CB: It works beautifully in that way because everything else from that era is very much macho man kind of winning every battle.
CB: It really stands out versus its contemporaries.
Grant: I mean the core idea of Edge was superheroes are not the next step in evolution, but rather an evolutionary dead-end. That was the big concept at the time: “This is the next step in evolution. Blah blah blah. Progressing with us.”
Grant: That’s not actually how evolution works. It’s like in comics people can define cold as an element, whereas it’s simply the lack of something. So it was just one of those popular preconceptions of comics that I wanted to screw around with. The concept behind Andrew is that the superhero’s superpowers would be an evolutionary dead-end.

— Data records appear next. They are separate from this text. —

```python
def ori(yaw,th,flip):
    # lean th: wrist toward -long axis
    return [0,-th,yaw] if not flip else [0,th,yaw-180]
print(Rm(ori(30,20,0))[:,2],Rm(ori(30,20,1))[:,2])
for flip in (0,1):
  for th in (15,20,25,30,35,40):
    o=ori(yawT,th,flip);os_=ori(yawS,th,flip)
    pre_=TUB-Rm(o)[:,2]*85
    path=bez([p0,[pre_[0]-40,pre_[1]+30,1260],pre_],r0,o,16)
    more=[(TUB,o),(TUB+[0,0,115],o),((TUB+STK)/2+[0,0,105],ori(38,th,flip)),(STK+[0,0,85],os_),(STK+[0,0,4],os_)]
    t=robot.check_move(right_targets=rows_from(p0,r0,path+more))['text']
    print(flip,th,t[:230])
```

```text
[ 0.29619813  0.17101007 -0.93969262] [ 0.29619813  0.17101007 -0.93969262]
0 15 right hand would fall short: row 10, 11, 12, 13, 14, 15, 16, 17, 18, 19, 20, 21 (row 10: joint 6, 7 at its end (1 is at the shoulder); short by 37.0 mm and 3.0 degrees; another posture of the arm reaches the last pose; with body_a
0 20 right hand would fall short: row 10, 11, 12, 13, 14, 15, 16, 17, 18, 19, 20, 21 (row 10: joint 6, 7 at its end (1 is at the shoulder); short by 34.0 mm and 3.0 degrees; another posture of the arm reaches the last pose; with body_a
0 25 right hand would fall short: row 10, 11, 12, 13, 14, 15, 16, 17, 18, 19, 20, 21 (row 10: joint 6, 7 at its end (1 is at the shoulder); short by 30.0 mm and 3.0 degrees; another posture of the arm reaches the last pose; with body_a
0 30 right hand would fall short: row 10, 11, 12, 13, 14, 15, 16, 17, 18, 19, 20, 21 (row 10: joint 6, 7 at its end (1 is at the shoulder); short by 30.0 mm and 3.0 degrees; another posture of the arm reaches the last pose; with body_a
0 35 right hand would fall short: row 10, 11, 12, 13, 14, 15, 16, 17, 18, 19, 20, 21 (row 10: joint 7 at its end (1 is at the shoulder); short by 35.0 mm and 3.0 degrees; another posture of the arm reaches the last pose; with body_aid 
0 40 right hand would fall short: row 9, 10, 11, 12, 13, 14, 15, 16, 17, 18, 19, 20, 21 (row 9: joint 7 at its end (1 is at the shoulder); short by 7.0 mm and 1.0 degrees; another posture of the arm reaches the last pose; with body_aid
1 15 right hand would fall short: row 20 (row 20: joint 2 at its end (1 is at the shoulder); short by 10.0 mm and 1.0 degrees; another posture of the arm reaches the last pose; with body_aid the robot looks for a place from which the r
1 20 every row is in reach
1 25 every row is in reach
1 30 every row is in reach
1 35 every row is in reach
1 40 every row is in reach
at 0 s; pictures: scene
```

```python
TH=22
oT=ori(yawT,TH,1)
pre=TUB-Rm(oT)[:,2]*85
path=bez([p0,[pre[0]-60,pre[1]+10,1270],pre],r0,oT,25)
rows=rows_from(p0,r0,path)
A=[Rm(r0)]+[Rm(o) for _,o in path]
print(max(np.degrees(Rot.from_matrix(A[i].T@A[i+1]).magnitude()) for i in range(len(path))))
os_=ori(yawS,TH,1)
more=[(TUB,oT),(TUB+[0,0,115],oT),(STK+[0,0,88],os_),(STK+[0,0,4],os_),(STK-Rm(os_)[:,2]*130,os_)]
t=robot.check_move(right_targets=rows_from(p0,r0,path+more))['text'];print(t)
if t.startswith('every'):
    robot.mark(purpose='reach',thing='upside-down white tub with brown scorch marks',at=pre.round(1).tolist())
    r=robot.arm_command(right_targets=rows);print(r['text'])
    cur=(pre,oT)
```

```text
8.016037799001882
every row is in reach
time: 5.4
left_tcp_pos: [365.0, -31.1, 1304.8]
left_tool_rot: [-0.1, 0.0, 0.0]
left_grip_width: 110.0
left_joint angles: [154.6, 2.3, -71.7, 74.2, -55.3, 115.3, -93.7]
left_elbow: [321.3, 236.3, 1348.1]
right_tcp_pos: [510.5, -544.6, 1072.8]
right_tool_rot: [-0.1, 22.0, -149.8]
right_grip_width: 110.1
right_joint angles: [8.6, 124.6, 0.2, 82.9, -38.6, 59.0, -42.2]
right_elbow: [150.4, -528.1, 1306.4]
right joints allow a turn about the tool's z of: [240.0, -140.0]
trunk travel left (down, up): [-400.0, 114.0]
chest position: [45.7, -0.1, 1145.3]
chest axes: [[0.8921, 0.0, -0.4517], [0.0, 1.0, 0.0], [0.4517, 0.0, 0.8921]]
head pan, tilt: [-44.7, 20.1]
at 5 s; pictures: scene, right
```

If it became a general adaptation of the human race, it would be the end of the human race. That is what we were leading to.
CB: Slightly small idea there.
Grant: Yeah, well…
CB: Ambitious with that for sure.
Grant: It’s a smaller idea than the idea that it’s the next step towards infinity.
CB: Yeah. I like that is a counterpoint to that. [inaudible 00:18:28] than that.
Grant: A lot of the stuff I write tends to be a counterpoint towards popular misconceptions.
CB: Yes, I’ve read your columns, too. Yeah, there’s a lot of that.
Grant: People tend to think it’s extremely cynical, but frankly I think it’s cynical not to think in these terms.
CB: Interesting point. To some extent, the world is manipulated by people in positions of power who kind of don’t care about the rest of us.
Grant: Whether they care or not, it’s still manipulative what people teach.